Should You Count Housework As Part of Your Exercise Regimen?
If “everything counts” as exercise, including housework, how come you haven’t reached your fitness or weight loss goals?
I can’t write enough on the myth that housework counts as exercise. Just because cleaning your home involves movement doesn’t mean it’s right up there with the dumbbell squats, mountain climbers, pushups, burpees, deadlifts, interval cardio, bench presses, hill dashes and box step-ups.
You’ve been doing housework for HOW LONG, yet now, suddenly, it counts towards your exercise regimen?
If you’re aiming to get fit, lithe, strong and durable, and you see in the mirror a soft, flabby, untoned body that tires easily and carries a bit too much fat…
…and you’ve ALREADY been doing housework all along…doesn’t it stand to reason that in order to change your body, you must introduce a variable to the equation?
Introducing a variable (exercise) means that it doesn’t pre-exist. Housework pre-exists.
The concept of variable is the opposite of something that’s already there, that you’ve been doing all along, that’s built-in. Housework is the constant, the built-in factor, in the equation.
The housework you’ve been doing all along is part of your activity-level BASELINE.
If you’re happy with your body, muscle tone, muscle stamina and strength, joint and back strength, body weight and energy level, then fine…there’s no need to bring in a variable and go above your baseline.
But if you want to lose weight, get stronger, healthier, fitter, get rid of the aches and pains, get a strong back and knees, a more durable heart, then by golly, you must introduce a variable.
Structured Exercise Is Your Variable
It can be done at a gym, outdoors or at home using equipment (e.g., medicine ball, kettlebell, dumbbells, weighted pole, tension bands, your body weight).
Don’t believe for a second that something you’ve been doing ALL ALONG suddenly gets to count as a variable. If you’ve been jogging at a park all along, then great – this counts as real exercise. But vacuuming? Changing the beds? Don’t get on this myth-laden bandwagon.
What does “fitness” mean to you?
- Healthy body weight and composition (not “skinny fat”)
- Muscles that range from toned to very developed and everything in between – depending on the individual being asked
- Strong low back, core
- Ability to engage in strenuous activity without feeling beaten up
- Can run around with the dog without getting out of breath
- Can lift and move heavy things
- Can race up and down stairs with ease
Housework won’t train you to hoist heavy things over your head. Only structured, methodical strength training can do that. An example is repeatedly picking a heavy ball off the floor and placing it on a high ledge: five to eight repetitions.
But why would you ever need to lift heavy things over your head?
One day I was in the outside garden department of Home Depot and wanted a stack of items that was on a shelf. Anyone who’s ever been in Home Depot’s outside garden department knows how high those shelves are. No employees were around.
I reached up and grabbed the stack of items (can’t recall what it was), and it was heavy, but the kicker was that it was unstable because it was a stack of items rather than one solid box or other kind of solitary object.

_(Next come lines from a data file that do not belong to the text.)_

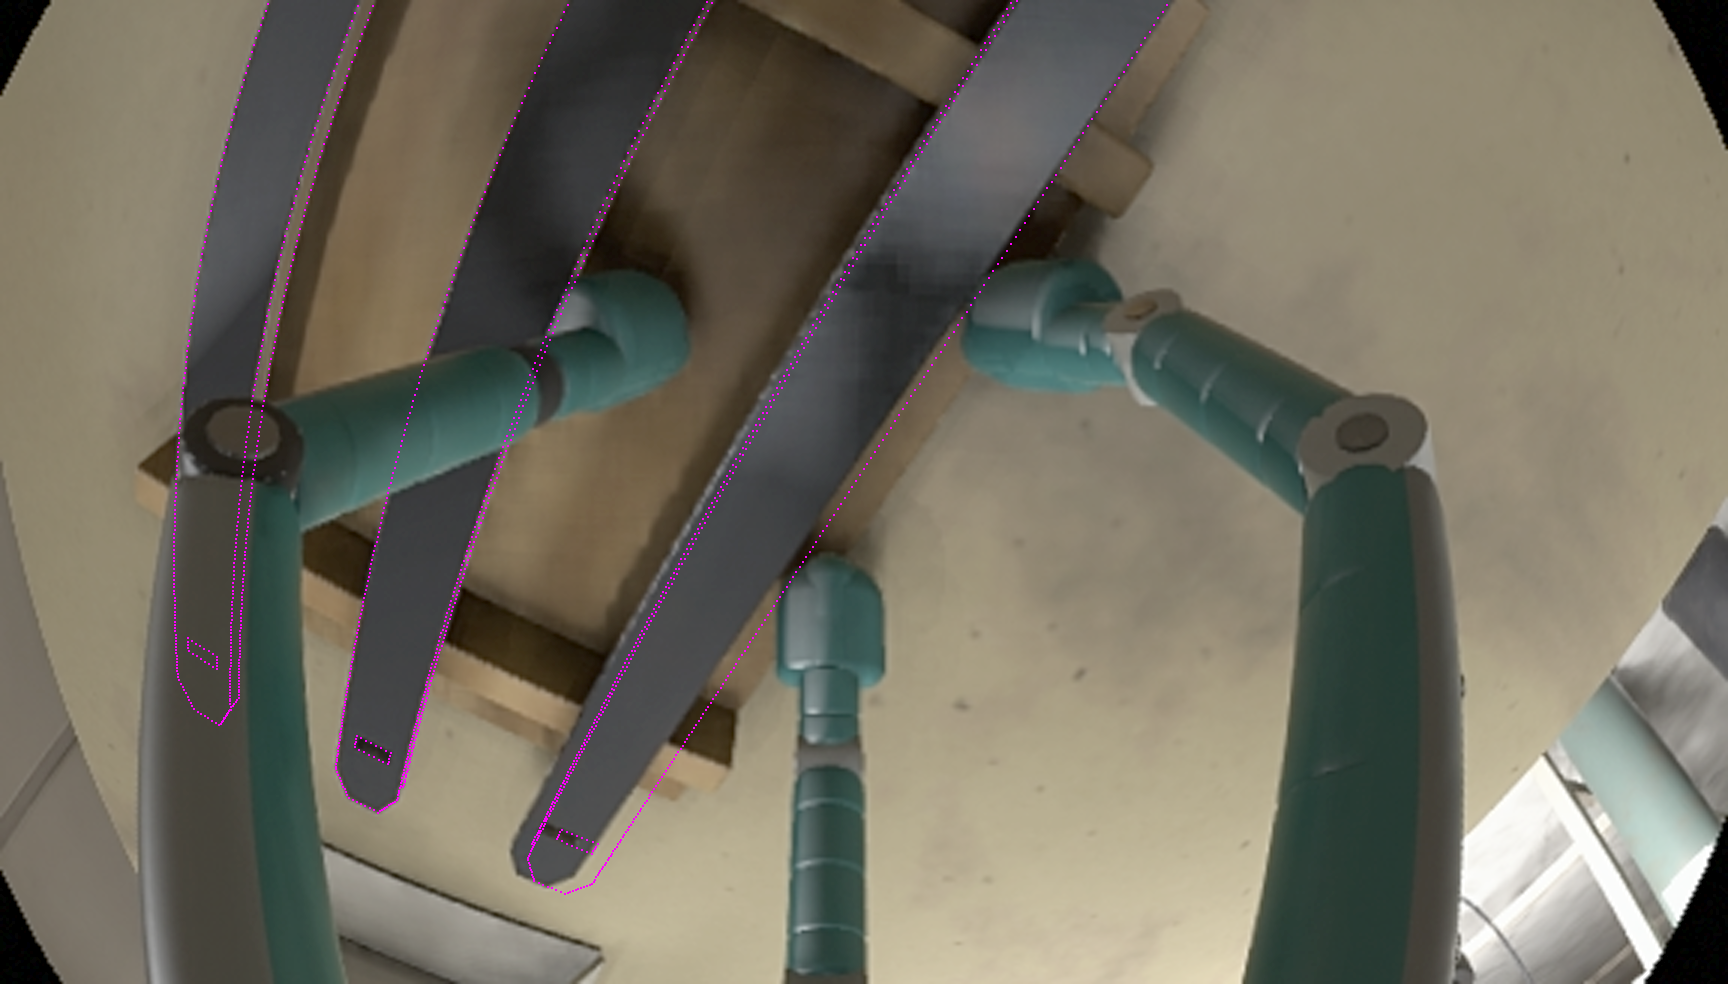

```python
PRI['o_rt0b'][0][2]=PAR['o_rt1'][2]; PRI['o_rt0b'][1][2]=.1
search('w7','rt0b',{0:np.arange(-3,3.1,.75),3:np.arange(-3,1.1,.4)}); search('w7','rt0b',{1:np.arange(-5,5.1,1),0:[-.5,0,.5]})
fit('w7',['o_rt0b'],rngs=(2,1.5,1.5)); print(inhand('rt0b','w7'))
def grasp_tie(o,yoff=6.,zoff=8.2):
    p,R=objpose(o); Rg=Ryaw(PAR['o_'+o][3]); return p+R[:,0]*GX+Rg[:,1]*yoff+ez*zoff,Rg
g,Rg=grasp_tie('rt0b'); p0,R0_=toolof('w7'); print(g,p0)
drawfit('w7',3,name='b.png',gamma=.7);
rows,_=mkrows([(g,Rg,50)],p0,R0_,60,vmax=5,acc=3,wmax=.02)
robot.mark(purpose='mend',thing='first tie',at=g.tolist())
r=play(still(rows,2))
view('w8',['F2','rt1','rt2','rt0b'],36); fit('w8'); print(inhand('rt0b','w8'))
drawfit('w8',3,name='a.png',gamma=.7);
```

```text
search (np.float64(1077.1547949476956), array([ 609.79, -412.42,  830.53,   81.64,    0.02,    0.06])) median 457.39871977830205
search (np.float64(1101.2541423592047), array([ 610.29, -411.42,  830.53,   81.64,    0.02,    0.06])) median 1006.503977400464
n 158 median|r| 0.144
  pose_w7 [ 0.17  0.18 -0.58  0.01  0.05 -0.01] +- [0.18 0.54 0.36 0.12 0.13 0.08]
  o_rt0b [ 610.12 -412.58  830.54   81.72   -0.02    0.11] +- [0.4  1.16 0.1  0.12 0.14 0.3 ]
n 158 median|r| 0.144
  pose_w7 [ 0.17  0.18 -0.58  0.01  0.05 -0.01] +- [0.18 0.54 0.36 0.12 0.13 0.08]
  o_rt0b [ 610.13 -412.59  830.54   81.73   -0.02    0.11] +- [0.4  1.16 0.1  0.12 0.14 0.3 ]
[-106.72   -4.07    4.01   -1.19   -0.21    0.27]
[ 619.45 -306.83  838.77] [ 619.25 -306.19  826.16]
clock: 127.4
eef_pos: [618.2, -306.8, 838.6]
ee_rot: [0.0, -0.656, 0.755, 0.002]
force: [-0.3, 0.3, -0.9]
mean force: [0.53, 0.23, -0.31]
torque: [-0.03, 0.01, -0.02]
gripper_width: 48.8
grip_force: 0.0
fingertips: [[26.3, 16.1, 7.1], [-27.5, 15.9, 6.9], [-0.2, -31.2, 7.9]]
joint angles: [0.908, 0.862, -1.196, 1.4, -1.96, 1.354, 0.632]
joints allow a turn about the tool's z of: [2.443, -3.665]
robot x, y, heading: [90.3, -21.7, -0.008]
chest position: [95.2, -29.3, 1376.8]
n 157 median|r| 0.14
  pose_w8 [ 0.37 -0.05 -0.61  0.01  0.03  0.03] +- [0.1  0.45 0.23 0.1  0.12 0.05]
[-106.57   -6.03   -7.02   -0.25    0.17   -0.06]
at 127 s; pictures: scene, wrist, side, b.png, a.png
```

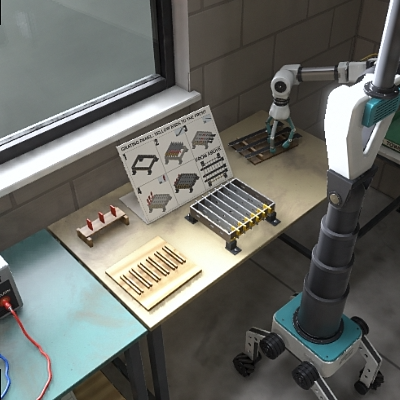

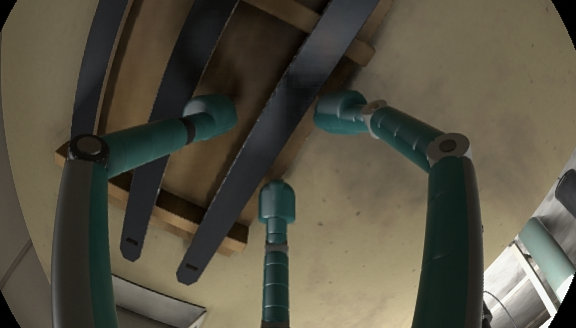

I got it down with control and, sinking into a squat and utilizing some reverse deadlift motion, set the merchandise on the ground.
No amount or type of housework could have prepared me for this. You just never know when your body will be called into action.
I never could have predicted I’d one day need to scoop my arms under my parents’ 85-pound dog, as he lie on the floor after having a seizure, and lift him up, then race to the car while carrying him and put his listless body in the back seat.
Think about what this involves: Holding 85 pounds … of floppy dog, while leaning forward enough to carefully and gently transfer this weight onto a car seat. This is way different than holding an 85 pound sack of pebbles and just dumping it onto the seat.
And then at the vet clinic, pick him up off the seat and dash with him in my arms up several steps and through corridors in the building and then set him on the examination table. No amount or type of housework could have trained me for this.
Many more times throughout his brain cancer treatment I had to pick him up off the ground and carry him. I did this with ease. I have gym workouts to thank for this, not housework.
Housework is not a good form of exercise.
You’ve been doing housework all along. It’s not a variable. It’s a constant. Suddenly knowing how many calories various housework duties burn won’t suddenly make you lose weight or get fitter or more toned.
There’s no such thing as built-in, structured, methodical exercise. You must create it. The house is going to get cleaned ANYWAYS, as it always has. Housework is a constant! If you’re going to count “any activity” towards your fitness plan, then where should you draw the line? Should brushing your teeth count too? After all, that’s movement, right?